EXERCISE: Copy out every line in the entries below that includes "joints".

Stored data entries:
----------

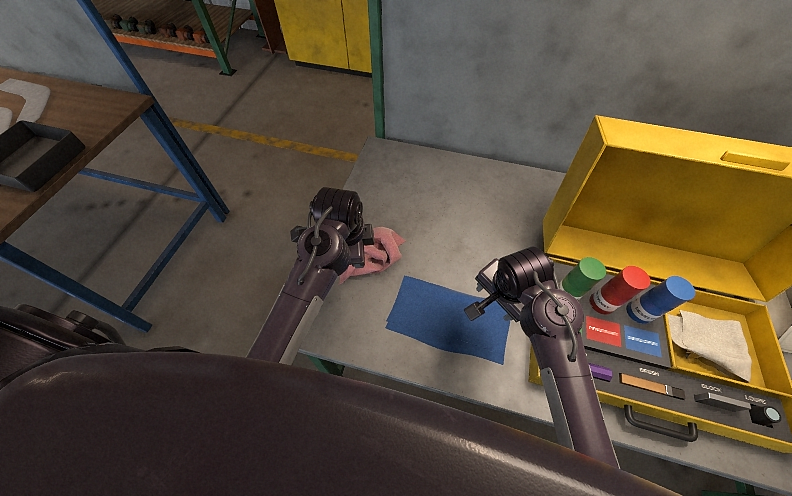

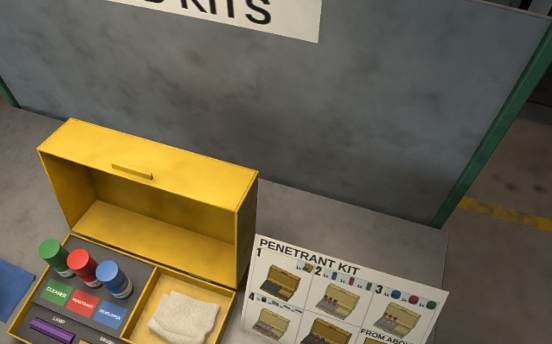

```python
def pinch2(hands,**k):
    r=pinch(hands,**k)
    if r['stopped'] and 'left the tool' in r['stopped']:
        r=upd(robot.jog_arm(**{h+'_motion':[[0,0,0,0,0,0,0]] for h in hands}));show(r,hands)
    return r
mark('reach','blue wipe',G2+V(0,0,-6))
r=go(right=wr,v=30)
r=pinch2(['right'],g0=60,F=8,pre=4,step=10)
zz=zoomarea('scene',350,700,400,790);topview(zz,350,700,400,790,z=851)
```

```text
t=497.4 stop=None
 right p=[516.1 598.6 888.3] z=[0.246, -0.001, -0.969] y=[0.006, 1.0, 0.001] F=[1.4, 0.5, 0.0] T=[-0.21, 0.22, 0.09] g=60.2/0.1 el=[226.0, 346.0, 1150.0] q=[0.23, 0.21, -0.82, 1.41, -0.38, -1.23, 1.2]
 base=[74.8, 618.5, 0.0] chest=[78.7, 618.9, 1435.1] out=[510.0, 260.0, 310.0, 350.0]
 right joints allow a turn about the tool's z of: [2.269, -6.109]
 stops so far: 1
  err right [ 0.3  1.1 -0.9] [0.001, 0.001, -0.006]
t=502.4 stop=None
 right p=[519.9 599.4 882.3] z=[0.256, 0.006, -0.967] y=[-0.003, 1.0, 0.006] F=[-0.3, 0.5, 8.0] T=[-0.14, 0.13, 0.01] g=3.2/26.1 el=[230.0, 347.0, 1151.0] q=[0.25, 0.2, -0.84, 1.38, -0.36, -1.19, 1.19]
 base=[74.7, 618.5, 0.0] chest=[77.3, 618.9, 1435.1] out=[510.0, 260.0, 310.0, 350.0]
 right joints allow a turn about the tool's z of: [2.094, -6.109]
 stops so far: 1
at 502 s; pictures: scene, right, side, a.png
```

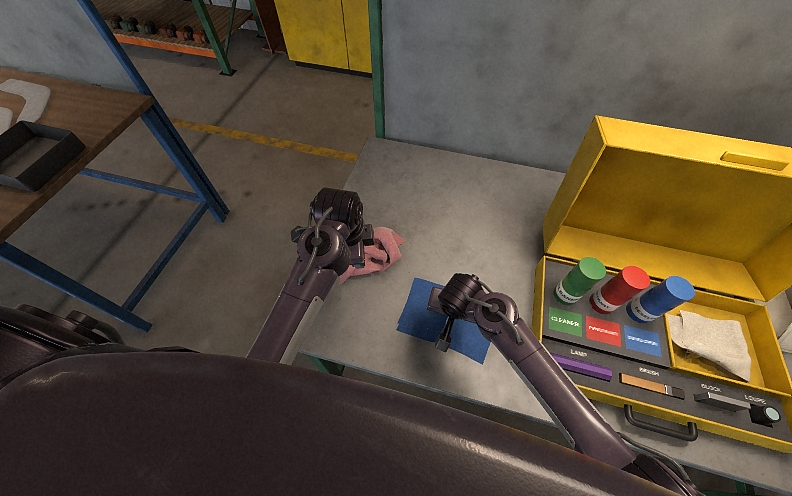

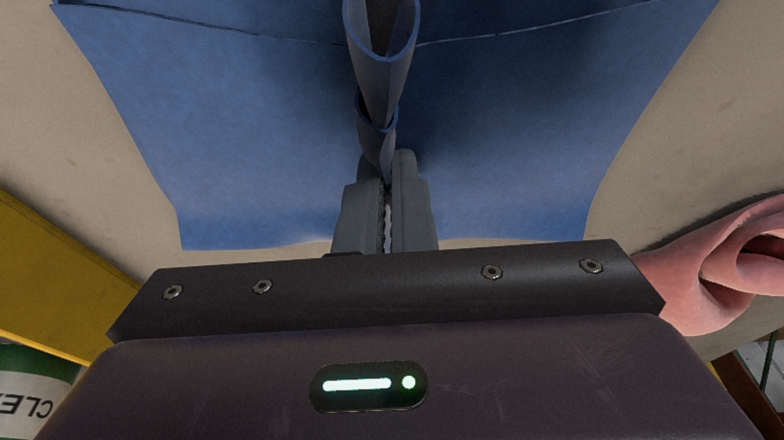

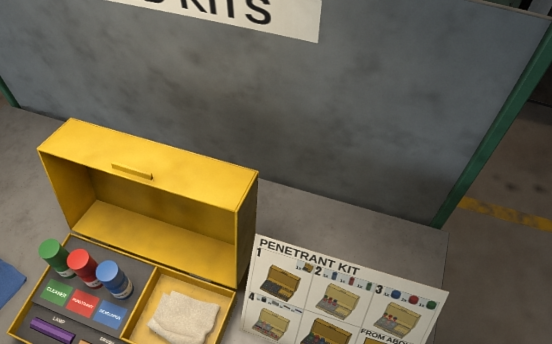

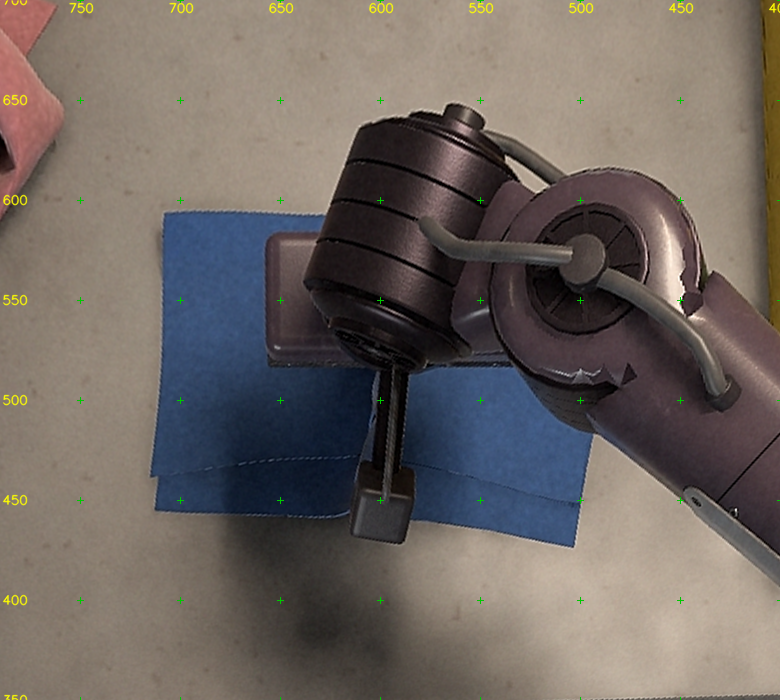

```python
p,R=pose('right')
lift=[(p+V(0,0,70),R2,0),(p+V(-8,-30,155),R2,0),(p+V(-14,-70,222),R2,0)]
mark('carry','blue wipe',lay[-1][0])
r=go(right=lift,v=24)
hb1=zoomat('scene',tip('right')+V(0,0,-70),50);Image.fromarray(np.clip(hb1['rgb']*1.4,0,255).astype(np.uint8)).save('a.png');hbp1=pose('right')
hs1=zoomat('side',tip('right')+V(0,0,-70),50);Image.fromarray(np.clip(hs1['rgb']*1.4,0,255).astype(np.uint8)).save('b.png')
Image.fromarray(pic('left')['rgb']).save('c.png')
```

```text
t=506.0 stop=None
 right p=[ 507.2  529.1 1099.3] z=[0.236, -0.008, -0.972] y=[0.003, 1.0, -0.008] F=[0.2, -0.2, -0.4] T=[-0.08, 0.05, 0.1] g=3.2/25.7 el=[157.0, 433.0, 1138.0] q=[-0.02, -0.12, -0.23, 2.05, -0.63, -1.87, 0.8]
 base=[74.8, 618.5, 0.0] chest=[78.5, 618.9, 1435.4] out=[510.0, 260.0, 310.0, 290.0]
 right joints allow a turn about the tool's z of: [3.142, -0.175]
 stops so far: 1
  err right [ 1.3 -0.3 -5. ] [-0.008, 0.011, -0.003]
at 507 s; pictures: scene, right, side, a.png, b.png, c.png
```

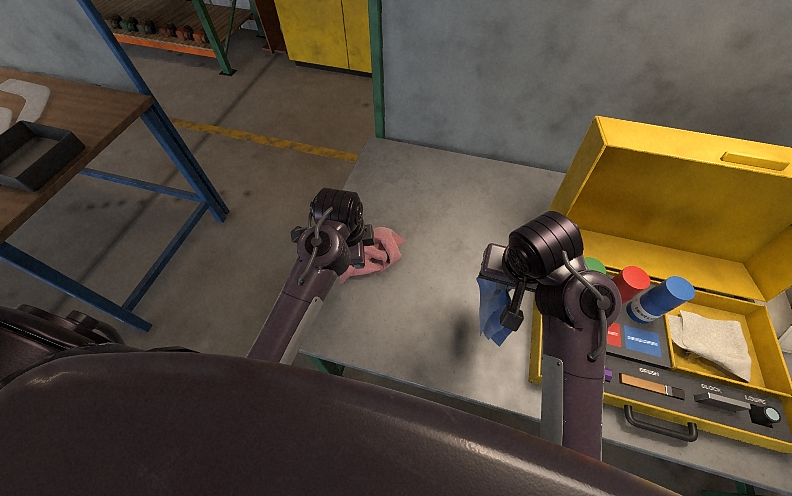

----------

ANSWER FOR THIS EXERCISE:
 right joints allow a turn about the tool's z of: [2.269, -6.109]
 right joints allow a turn about the tool's z of: [2.094, -6.109]
 right joints allow a turn about the tool's z of: [3.142, -0.175]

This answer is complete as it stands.